There are a number of angles you could use to approach Gankutsuou. You could talk about the studio, Gonzo, although that conversation would end roughly where it begins – Gonzo have barely created a handful of noteworthy shows over their career, and Gankutsuou’s director isn’t particularly tied to that studio. You could talk about that director, Mahiro Maeda, whose career has spanned early Studio Ghibli, a variety of guest positions on shows as varied as Giant Robo and Kill la Kill, and who has seemingly joined many frustratingly talented creators at that great Studio Khara in the sky.
Or you could talk about the fact that Gankutsuou actually has source material.
The more I get invested in and knowledgeable about anime, the more that particular disconnect becomes frustrating to me. Anime is an industry replete with talented, deeply motivated directors and animators… and most of the time, all they get to apply that talent to is low-tier adolescent fantasies. With shows frequently conceived as promotional materials for questionable sources, great directors can often just do their best to salvage a bad situation (like with last season’s Grimgar and ERASED, both of which warped their source material into something stronger than it had any right to be). You could blame this on a lack of possible source material, but manga is actually a very rich medium – unfortunately, many great manga don’t actually get adapted into anime. The markets just don’t work out that way, and often the more grounded, sharply written manga just jump straight to live-action film (see: Solanin).

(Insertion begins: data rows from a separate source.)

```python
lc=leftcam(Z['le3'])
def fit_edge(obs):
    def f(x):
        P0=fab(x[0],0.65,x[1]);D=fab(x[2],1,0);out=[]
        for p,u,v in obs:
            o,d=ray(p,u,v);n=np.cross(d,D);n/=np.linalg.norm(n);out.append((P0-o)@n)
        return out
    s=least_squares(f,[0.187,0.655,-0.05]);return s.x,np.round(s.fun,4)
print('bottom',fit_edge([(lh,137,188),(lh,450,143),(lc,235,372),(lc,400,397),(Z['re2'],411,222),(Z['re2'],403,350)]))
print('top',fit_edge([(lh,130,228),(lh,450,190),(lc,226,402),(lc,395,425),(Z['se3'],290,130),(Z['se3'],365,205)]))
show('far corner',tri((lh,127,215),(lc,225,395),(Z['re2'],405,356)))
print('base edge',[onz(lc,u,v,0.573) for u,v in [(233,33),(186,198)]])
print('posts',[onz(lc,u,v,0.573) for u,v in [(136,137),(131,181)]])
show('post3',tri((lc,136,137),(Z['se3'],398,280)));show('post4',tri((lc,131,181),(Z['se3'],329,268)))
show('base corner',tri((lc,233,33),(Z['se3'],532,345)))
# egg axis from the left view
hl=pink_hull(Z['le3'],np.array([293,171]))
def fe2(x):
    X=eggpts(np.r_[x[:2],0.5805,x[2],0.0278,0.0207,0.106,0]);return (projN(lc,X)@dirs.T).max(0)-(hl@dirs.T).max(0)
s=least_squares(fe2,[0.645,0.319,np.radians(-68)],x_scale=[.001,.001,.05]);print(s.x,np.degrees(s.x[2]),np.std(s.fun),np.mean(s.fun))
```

In contrast, Gankutsuou is based on The Count of Monte Cristo, a classic caper of some considerable merit. And Gankutsuou doesn’t seem at all intimidated by its own source material; in fact, the adaptation is an extremely creative reinterpretation, recasting the French period piece as a scifi drama, and even shifting the viewpoint character from the narratively larger-than-life Count himself to the young, insecure Albert. This first episode confidently strides through the first meetings between Albert and the Count, as Albert begins to be drawn into a world of murder and revenge he is clearly ill-equipped to handle.
The story certainly opens with plenty of hooks. We’re introduced to Albert and his closest friend Franz near the end of Carnival, a lengthy celebration on what we assume to be the moon. The pair attend an opera recital, further complicating the story’s anachronistic flair, and there Albert comes across a pocket watch belonging to the mysterious Count. The three meet for dinner and then an execution, and as the sinners wail for forgiveness or absolution, the Count proposes a game. In his hand he has one official pardon – on the table he sets three cards. Whichever card Albert lifts, the name written there shall be absolved of his guilt. And so Albert picks a card, condemning himself as he sets a man free.
There’s already plenty to unpack within these short minutes. Even if we didn’t know this was a story about justice, forgiveness, and revenge, that climactic execution puts all those themes in full view. The revelry of Carnival is quickly contrasted against a beggar in the streets, and that contrast only becomes more pronounced when the festivities and the execution merge into a single event. While two of the condemned men plea for freedom, the one who committed the most heinous crime goads the crowd, laughing at his sins, through his pride condemning those who see entertainment in his fall. In the end, he is the one saved by Albert, while the penitent men face the guillotine.
But even the layered and driving storytelling is not Gankutsuou’s most distinctive feature. That would have to be its visual design – a design almost unique within anime, where key characters are dressed not in realistic outfits, but in complex but physically flat textures. It’s almost as if each character’s outfit is a distinctive wallpaper, making for a visually arresting experience even before you get to the show’s cavernous, often 3D backgrounds and strong directorial hand.
The textured designs inherently set Gankutsuou apart among anime, but simply “being unique” doesn’t necessarily imply a successful artistic choice. The actual effect of this particular choice must be engaged with as well, and in this case, the style perfectly matches the intent of the production. The textured outfits give Gankutsuou a heightened, play-like atmosphere, a mood fitting for an oversized classical tragedy. The Count’s appearance is given much greater impact through the intersection of his outfit, his arresting hair, and the excellent use of shadow offsetting his colorful robes. The contrast between the key characters’ designs and the background characters’ traditional colors increases the sense of a theatrical tragedy, where the show’s characters are actors unable to escape their assigned roles. And by the time we reach the execution, it’s clear that these designs mirror the story even in its base themes; Gankutsuou’s outfits are beautiful but fake, as garishly artificial as the justice ruling this world.
Gankutsuou’s first episode is a masterful piece, limited only by its visibly jerky animation. In terms of underlying design, the show is a wonder, and the narrative already seems like a strong and independently creative take on a classic story. Gankutsuou offers a compelling world and a gripping story within it, elevated through a visual personality all of its own.